Dans le JDD, Agnès Buzyn défend la fermeture des maternités dangereuses

Dans une tribune publiée le 31 mars dans le JDD, Agnès Buzyn a défendu son projet de loi de santé adopté la semaine dernière à l’Assemblée. Et répondu aux critiques, notamment sur le sujet sensible de la fermeture des petites maternités. Morceaux choisis.
 

« Ma priorité, c’est que nous augmentions à court terme le temps médical disponible à nombre de médecins constant, sans attendre les quelques années encore nécessaires pour en former davantage. Il faut pour cela faire tomber les barrières qui empêchent les professionnels de travailler ensemble : entre les médecins et les autres professionnels soignants, le secteur sanitaire et le médico-social, le secteur public et privé. »
 
Tels sont les mots utilisés par Agnès Buzyn pour défendre son projet de loi Santé, dans une tribune publiée le 31 mars dans le JDD. La ministre de la Santé a en effet affiché l’objectif de renforcer l’accès aux soins de proximité dans les territoires et de repenser le rôle des hôpitaux de proximité. 
 

"Aucun service d’accouchement n’est fermé pour des raisons financières"

 Sur l’épineuse question du maintien des petites maternités, la ministre de la Santé s’est voulue rassurante : « aucun service d’accouchement n’est fermé pour des raisons financières, nulle part en France. » Selon elle, « chaque femme doit être assurée de la qualité des soins lors de son accouchement. Partout où la présence suffisante de pédiatres, gynécologue-obstétriciens, sages-femmes et anesthésistes permet de garantir la sécurité des mères et des enfants, nous maintenons les accouchements dans les maternités locales.

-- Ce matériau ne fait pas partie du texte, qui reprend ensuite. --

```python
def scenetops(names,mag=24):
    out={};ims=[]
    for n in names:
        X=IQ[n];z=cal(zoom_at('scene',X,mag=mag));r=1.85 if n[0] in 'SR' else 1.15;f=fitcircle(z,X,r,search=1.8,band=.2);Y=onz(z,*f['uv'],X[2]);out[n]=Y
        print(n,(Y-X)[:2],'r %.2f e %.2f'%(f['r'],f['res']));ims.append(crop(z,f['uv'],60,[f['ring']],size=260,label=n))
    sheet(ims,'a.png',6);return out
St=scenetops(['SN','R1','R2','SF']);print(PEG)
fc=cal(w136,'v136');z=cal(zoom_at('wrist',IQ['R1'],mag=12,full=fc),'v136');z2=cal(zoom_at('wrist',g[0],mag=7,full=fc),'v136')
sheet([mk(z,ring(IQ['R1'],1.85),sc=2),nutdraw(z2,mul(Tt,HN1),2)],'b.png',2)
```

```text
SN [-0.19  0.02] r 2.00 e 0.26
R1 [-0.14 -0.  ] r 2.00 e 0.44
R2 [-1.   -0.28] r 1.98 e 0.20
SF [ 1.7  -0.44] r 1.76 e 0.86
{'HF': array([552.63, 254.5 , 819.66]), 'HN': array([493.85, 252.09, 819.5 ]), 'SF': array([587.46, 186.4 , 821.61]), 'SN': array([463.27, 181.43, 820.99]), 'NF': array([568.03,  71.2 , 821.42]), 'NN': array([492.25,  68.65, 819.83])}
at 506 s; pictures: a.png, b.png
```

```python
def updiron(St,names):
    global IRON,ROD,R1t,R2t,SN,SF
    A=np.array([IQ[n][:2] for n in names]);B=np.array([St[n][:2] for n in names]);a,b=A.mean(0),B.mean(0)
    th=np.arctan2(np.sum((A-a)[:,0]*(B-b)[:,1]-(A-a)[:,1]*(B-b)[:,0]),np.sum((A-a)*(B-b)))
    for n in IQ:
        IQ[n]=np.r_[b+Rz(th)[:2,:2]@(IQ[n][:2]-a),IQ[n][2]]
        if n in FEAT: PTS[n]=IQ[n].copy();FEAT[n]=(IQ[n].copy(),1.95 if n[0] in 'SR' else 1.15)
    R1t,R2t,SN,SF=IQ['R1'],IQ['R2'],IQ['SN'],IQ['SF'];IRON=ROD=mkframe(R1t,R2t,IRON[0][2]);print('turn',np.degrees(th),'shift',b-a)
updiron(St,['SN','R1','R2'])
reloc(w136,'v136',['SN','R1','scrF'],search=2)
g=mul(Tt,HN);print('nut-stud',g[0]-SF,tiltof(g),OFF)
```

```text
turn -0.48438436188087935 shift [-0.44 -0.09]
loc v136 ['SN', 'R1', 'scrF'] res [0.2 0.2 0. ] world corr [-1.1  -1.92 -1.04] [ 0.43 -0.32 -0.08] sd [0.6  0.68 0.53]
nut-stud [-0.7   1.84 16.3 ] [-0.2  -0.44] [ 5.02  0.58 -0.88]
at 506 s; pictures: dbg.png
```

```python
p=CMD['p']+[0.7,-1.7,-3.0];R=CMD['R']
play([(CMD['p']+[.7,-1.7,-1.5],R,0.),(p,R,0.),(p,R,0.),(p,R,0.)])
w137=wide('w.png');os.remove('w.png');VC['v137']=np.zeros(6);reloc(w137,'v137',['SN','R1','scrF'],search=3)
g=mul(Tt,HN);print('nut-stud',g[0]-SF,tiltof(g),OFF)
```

Quand ce n'est pas le cas, elles sont transformées en centres de périnatalité, dans lesquels les femmes continuent de bénéficier des soins de suivi de la grossesse jusqu'à l'accouchement et juste après. »
 
Et d’ajouter que cette transformation était toujours au bénéfice des habitants : « Maintenir localement une maternité sans médecins pour la faire tourner n'est ni un service à leur rendre ni l'idée que je me fais du service public. Mais je suis également consciente qu'accoucher un peu plus loin de chez soi peut être source d’angoisse, et que nous devons y répondre. »

Une permanence de sages-femmes dès 2019

La ministre a ensuite annoncé qu’elle généraliserait cette année le pack de services "Engagement maternité" garanti pour chaque femme dont le domicile se trouve à plus de 30 minutes d'une maternité. Celui-ci comprend le remboursement par l'Assurance maladie du transport sécurisé vers la maternité en urgence ou pas, de l’hébergement des femmes et de leur famille en hôtel près de la maternité quelques jours avant le terme de la grossesse si elles le souhaitent, et de toutes les consultations de la grossesse à domicile ou non suivant les besoins de chacune, a-t-elle précisé.
 
Enfin, Agnès Buzyn désire « donner aux sages-femmes un rôle de premier plan dans la prise en charge dans l’accompagnement des femmes enceintes qui vivent loin d’une maternité. Pour éviter les risques liés à un accouchement inopiné, une permanence de sages-femmes sera mise en place dès 2019 dans tous les territoires éloignés, l'équipement nécessaire sera systématiquement disponible et une sage-femme libérale formera localement les professionnels du Samu à ce type d'intervention. »
 
Avant de conclure avec cette phrase sibylline qui semble suggérer que la France est malade : « un pays qui soigne bien est un pays qui peut guérir. »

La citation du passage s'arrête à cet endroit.